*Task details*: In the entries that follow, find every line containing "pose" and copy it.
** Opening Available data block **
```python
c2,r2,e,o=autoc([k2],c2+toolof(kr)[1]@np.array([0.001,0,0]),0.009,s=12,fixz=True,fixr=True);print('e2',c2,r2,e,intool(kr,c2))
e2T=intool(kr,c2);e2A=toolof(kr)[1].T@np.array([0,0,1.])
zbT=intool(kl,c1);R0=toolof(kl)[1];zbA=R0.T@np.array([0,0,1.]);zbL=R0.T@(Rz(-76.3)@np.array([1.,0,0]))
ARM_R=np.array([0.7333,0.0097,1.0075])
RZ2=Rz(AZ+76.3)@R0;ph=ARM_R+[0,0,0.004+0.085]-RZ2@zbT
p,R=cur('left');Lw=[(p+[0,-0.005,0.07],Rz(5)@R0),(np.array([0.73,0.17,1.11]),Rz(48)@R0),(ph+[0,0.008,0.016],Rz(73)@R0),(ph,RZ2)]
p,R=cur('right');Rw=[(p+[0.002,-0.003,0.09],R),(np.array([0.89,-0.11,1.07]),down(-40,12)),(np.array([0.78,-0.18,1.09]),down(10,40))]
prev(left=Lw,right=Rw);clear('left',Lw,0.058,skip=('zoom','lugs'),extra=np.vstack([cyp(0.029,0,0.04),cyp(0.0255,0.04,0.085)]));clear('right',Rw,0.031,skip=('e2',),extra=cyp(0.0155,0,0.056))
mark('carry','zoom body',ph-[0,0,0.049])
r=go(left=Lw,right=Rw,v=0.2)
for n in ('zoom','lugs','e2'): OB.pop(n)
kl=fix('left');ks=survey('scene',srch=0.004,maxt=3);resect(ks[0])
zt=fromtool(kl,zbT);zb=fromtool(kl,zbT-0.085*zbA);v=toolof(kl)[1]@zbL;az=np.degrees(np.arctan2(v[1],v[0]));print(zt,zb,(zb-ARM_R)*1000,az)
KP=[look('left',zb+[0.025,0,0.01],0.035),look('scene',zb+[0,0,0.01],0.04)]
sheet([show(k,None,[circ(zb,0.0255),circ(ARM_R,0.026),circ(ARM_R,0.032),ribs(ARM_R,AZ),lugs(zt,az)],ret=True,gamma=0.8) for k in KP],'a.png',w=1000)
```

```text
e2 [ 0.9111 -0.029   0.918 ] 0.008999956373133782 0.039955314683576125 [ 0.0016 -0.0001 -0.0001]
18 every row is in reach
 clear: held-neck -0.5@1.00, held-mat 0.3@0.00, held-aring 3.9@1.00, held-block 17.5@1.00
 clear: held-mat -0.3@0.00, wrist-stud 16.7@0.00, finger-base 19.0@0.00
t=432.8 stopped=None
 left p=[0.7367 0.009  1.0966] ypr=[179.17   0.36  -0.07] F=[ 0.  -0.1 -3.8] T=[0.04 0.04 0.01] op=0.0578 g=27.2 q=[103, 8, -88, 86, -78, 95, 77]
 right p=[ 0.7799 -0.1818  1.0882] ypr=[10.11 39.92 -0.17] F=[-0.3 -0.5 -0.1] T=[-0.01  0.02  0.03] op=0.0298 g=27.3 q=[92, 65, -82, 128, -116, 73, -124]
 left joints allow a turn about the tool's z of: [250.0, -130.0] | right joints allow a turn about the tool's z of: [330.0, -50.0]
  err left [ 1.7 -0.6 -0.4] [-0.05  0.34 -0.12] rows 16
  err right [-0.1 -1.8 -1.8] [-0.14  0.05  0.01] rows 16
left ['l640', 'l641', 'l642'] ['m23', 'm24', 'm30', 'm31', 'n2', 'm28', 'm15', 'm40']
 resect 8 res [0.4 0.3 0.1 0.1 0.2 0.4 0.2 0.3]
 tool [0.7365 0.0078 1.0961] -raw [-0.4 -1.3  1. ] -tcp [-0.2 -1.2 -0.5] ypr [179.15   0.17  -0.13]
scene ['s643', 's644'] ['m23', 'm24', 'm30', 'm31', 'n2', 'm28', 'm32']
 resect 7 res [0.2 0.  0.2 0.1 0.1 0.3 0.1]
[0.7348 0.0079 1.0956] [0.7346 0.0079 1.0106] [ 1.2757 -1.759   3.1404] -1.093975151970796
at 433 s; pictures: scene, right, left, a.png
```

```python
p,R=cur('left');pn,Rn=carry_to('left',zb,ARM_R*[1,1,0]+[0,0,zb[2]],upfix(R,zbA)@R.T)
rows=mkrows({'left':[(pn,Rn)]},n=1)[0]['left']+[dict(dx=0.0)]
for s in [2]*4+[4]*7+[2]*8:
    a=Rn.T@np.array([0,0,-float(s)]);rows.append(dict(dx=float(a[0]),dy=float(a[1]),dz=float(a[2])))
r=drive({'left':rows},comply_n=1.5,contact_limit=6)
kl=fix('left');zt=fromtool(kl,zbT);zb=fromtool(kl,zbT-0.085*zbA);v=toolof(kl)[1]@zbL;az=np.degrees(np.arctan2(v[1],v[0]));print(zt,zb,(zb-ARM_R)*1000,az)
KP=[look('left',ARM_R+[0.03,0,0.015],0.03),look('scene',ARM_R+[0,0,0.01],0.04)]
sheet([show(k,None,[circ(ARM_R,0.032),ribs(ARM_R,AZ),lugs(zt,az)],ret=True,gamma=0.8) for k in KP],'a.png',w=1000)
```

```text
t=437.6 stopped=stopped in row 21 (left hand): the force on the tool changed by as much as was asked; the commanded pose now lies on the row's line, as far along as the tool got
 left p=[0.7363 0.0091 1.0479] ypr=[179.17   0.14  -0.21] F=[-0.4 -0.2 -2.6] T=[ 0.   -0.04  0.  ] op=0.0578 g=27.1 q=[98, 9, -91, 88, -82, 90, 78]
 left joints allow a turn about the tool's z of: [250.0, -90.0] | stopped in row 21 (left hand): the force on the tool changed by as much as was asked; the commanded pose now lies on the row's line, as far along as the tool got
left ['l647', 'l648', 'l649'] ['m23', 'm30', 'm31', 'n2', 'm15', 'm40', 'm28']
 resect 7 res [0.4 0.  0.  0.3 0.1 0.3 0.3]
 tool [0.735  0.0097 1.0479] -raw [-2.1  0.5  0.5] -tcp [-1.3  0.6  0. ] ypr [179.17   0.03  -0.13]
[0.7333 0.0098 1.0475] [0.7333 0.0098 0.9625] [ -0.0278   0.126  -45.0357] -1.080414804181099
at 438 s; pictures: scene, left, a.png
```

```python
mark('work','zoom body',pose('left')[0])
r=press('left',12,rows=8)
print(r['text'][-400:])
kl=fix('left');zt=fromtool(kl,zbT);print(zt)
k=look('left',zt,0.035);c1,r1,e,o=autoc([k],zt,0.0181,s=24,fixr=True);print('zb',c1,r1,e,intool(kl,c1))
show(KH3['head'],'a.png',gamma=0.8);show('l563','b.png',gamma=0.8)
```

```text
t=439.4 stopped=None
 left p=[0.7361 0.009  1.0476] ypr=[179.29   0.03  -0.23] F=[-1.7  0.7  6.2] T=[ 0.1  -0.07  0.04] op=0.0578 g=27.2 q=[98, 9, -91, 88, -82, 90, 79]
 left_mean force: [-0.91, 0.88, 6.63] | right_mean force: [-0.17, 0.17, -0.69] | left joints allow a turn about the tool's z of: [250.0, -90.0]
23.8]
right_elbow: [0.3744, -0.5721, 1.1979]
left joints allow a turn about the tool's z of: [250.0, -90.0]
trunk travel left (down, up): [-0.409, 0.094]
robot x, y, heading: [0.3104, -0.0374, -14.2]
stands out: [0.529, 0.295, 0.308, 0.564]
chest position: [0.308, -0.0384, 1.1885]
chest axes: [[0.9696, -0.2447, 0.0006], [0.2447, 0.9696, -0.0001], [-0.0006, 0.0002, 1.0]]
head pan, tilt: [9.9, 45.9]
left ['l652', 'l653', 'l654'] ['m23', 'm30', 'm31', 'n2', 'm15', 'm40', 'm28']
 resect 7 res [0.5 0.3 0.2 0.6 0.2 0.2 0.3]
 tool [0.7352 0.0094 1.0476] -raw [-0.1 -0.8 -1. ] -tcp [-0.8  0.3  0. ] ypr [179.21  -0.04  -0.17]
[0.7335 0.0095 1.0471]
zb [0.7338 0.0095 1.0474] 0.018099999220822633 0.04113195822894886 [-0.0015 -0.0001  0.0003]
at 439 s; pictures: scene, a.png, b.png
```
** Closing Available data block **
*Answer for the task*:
t=437.6 stopped=stopped in row 21 (left hand): the force on the tool changed by as much as was asked; the commanded pose now lies on the row's line, as far along as the tool got
 left joints allow a turn about the tool's z of: [250.0, -90.0] | stopped in row 21 (left hand): the force on the tool changed by as much as was asked; the commanded pose now lies on the row's line, as far along as the tool got
mark('work','zoom body',pose('left')[0])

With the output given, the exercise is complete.